The unit-0 review week gave me a chance to finally tackle a project I’ve been wanting to work on for a while: a Processing sketch of Conway’s Game of Life. Here’s a .gif of the sketch running an R-pentomino visualization:
Conway’s Game of Life is a cellular automaton that was conceived in 1970 by John Conway, a British mathematician. The idea is pretty simple: a two-dimensional space is divided up into a grid of square cells. Each cell has two possible states: live or dead. Each cell is aware of its eight neighbors (the cells which are directly or diagonally adjacent). The game steps forward in generations, and with each new generation:
- Any live cell with less than two live neighbors dies (under-population).
- Any live cell with two or three live neighbors lives on.
- Any live cell with more than three live neighbors dies (overcrowding).
- Any dead cell with exactly three live neighbors becomes live.

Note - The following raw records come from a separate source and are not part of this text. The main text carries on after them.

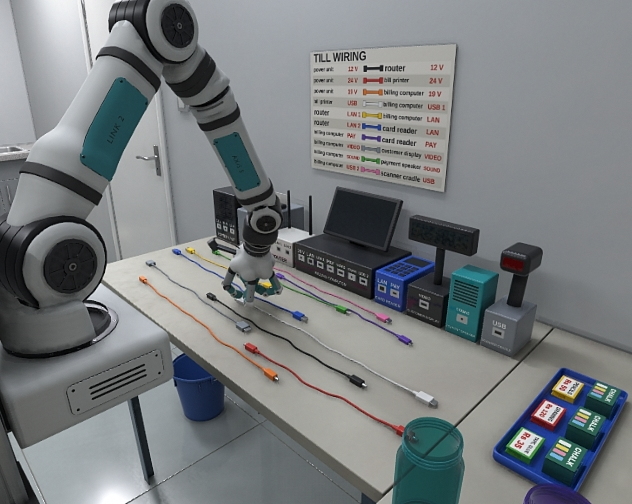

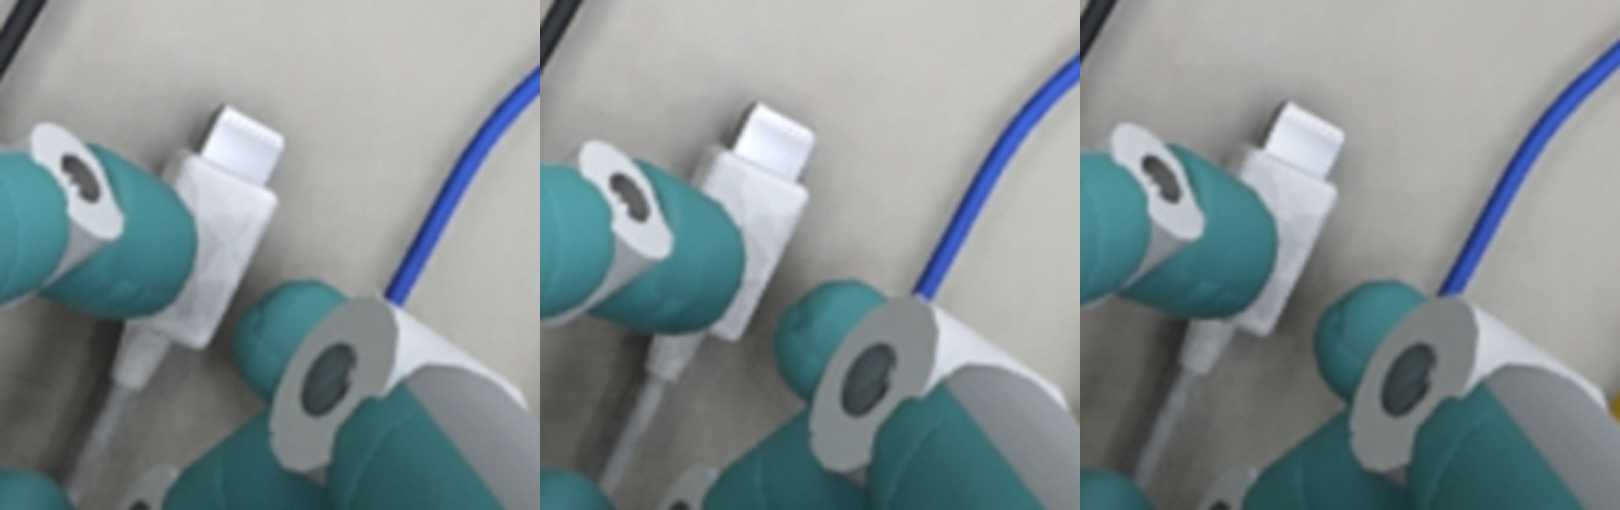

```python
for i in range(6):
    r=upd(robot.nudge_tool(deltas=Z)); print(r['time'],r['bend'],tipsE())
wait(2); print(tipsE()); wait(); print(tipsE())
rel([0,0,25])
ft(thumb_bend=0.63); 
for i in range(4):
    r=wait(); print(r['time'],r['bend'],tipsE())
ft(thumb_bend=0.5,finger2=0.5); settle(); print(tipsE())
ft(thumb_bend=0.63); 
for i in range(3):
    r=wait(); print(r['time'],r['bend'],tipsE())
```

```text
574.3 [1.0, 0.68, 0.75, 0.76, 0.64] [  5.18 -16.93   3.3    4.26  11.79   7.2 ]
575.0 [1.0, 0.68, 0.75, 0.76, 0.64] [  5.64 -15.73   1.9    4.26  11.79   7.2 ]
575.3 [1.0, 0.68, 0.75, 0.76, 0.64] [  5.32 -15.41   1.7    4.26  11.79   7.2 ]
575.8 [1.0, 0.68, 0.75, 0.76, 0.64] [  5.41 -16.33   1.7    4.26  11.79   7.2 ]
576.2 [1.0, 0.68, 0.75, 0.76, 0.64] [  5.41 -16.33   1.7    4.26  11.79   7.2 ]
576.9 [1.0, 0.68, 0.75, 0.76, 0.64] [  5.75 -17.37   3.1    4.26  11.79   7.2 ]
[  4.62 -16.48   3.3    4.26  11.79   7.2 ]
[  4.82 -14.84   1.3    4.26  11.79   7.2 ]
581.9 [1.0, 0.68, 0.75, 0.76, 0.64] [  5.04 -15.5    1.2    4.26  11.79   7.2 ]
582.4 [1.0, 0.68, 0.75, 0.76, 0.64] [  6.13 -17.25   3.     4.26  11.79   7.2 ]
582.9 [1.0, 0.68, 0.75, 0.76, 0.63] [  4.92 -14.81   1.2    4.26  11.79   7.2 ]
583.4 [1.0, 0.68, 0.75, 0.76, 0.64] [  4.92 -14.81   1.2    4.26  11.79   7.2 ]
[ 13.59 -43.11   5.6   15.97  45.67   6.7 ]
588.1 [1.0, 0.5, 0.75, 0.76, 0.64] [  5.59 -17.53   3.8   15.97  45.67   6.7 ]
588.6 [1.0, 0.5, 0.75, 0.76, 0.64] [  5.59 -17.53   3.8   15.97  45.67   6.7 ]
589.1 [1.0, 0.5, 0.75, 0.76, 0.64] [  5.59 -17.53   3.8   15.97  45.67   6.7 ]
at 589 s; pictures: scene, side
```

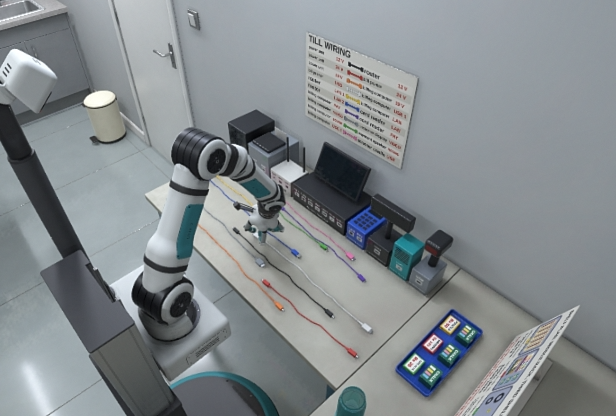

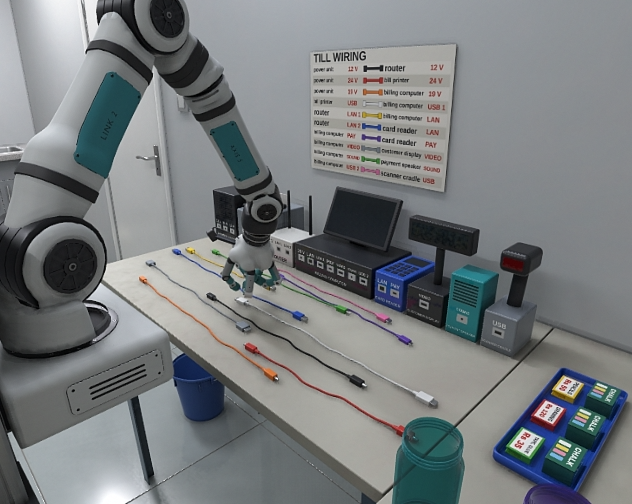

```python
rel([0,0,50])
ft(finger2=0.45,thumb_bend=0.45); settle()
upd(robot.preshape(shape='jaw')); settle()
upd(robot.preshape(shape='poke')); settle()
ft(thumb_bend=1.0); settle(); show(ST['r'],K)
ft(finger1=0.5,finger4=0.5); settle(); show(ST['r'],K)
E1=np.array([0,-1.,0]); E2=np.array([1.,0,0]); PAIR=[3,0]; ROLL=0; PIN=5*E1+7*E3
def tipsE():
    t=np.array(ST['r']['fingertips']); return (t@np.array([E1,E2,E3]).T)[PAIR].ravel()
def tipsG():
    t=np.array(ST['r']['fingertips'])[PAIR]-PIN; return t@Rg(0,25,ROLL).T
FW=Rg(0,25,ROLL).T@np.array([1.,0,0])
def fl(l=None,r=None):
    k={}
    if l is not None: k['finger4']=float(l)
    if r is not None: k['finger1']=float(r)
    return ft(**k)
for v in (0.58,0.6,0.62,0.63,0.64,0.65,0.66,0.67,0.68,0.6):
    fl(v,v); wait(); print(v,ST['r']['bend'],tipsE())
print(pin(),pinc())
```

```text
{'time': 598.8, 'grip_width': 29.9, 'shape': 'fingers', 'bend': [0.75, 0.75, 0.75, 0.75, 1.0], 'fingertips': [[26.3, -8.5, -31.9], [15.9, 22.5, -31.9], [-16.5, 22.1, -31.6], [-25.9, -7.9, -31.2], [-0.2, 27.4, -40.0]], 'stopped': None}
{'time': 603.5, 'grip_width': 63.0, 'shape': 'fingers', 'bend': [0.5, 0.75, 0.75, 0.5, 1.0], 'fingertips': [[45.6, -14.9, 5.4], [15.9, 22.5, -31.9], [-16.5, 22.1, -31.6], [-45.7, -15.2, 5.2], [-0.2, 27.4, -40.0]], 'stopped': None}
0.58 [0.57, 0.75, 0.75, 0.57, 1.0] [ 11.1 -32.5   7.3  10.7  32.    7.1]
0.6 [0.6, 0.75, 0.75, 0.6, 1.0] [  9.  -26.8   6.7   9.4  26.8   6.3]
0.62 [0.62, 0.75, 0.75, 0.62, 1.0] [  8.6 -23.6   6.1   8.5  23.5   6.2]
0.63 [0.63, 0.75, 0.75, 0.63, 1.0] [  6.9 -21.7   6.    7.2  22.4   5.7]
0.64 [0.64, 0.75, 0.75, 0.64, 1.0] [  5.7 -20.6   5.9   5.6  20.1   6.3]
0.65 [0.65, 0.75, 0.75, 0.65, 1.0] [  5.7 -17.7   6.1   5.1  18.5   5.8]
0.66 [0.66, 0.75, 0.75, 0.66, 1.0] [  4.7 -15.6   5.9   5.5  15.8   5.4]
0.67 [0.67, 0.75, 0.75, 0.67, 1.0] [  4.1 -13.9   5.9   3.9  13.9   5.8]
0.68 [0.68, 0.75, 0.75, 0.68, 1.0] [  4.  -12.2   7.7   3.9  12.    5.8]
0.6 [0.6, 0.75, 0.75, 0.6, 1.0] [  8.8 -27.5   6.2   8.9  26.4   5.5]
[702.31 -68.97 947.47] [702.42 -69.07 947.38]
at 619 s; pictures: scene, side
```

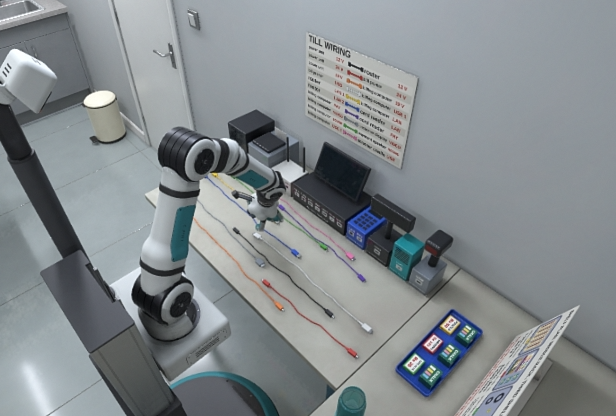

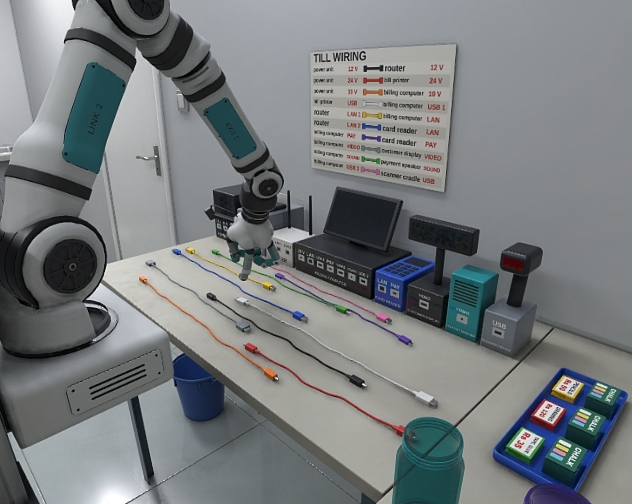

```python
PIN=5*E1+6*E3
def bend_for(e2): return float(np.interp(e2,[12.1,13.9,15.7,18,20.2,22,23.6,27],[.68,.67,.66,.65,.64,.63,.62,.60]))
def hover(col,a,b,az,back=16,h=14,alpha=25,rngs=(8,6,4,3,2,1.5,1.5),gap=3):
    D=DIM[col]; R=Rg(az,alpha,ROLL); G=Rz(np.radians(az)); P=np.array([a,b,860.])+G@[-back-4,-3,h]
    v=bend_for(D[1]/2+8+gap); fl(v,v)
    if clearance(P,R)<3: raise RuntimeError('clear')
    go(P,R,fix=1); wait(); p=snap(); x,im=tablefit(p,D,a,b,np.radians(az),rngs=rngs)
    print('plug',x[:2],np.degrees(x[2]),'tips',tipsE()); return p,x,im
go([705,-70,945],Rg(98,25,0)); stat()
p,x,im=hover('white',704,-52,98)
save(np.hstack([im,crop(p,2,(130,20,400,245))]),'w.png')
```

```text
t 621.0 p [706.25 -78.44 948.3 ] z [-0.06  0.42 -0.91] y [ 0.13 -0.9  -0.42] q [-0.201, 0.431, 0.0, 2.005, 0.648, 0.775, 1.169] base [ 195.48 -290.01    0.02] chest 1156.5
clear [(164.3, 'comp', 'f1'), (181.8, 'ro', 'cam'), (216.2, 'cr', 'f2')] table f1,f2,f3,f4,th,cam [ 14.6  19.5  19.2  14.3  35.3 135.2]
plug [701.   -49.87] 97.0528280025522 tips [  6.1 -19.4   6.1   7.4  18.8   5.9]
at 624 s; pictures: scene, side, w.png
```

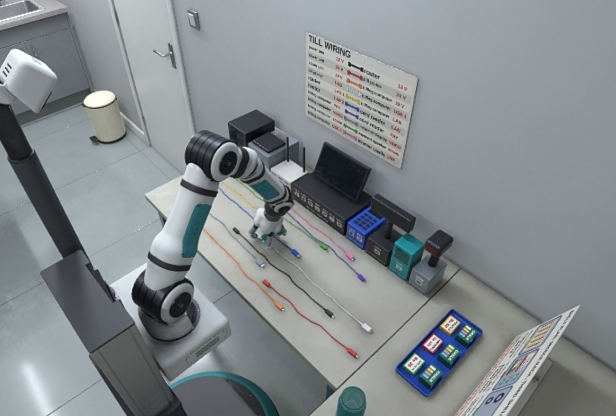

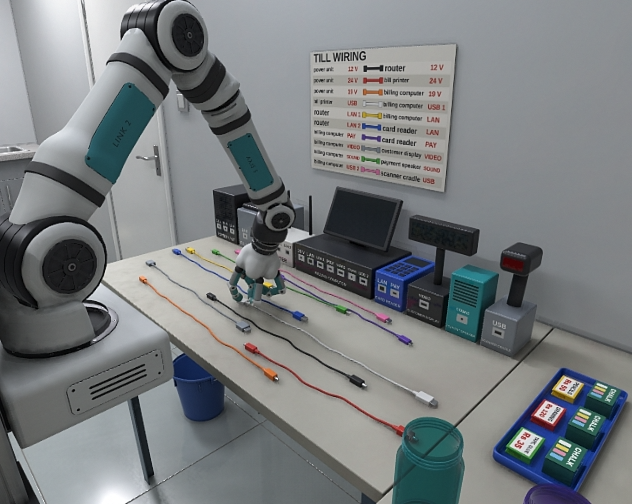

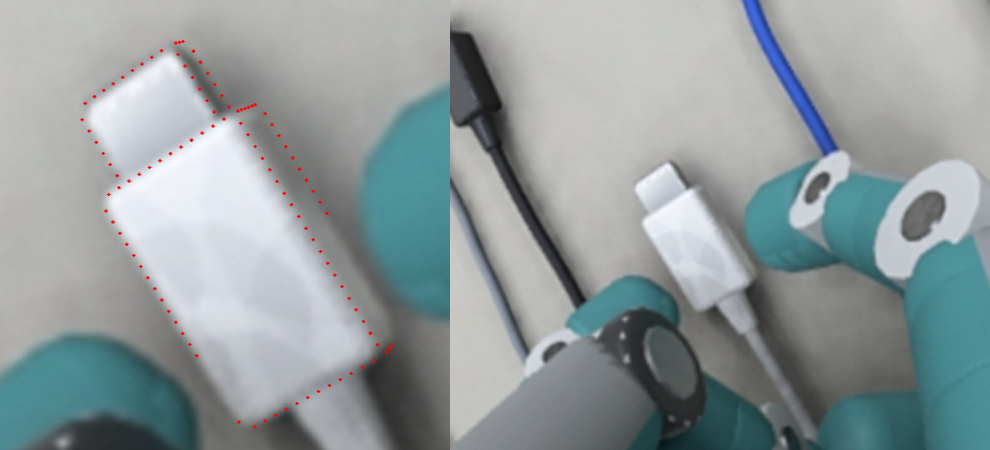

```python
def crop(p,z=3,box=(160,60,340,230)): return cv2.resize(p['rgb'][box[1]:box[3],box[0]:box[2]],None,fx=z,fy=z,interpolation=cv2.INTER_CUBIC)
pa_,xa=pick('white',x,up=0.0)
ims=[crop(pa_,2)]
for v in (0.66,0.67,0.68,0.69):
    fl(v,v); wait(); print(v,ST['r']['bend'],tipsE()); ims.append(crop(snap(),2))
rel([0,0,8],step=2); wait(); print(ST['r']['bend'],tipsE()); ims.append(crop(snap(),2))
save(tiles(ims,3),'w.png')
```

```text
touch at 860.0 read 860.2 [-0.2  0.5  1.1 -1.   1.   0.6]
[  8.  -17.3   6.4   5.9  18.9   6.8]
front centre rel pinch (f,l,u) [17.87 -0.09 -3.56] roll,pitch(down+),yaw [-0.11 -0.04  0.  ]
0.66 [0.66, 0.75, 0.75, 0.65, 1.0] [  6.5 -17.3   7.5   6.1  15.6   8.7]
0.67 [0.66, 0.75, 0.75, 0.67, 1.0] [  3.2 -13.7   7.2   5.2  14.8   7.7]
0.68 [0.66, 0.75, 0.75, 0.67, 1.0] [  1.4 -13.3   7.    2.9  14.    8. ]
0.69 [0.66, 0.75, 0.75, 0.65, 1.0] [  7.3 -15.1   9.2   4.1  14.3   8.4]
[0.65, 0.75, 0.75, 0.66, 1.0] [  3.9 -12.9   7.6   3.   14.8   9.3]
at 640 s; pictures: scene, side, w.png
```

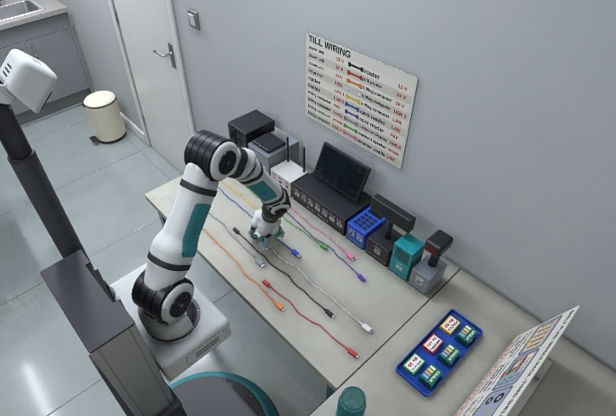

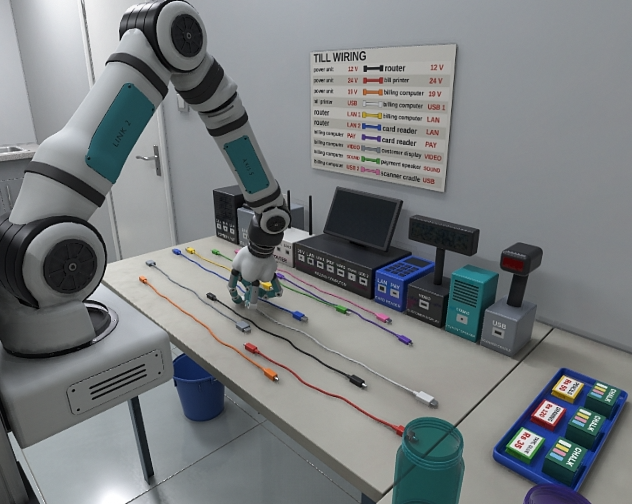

The game must be populated with a ‘seed’: an initial state of live and dead cells from which subsequent generations can evolve. This is where things get interesting.
Once I figured out code for the game’s logic and got the Processing applet running, I started to explore some of the incredible seed patterns that have been discovered. Patterns are available on the internet as .lif files, which are essentially (x, y) coordinate sets indicating live cells. I wrote a method to parse these files so that I could easily download and try out new patterns.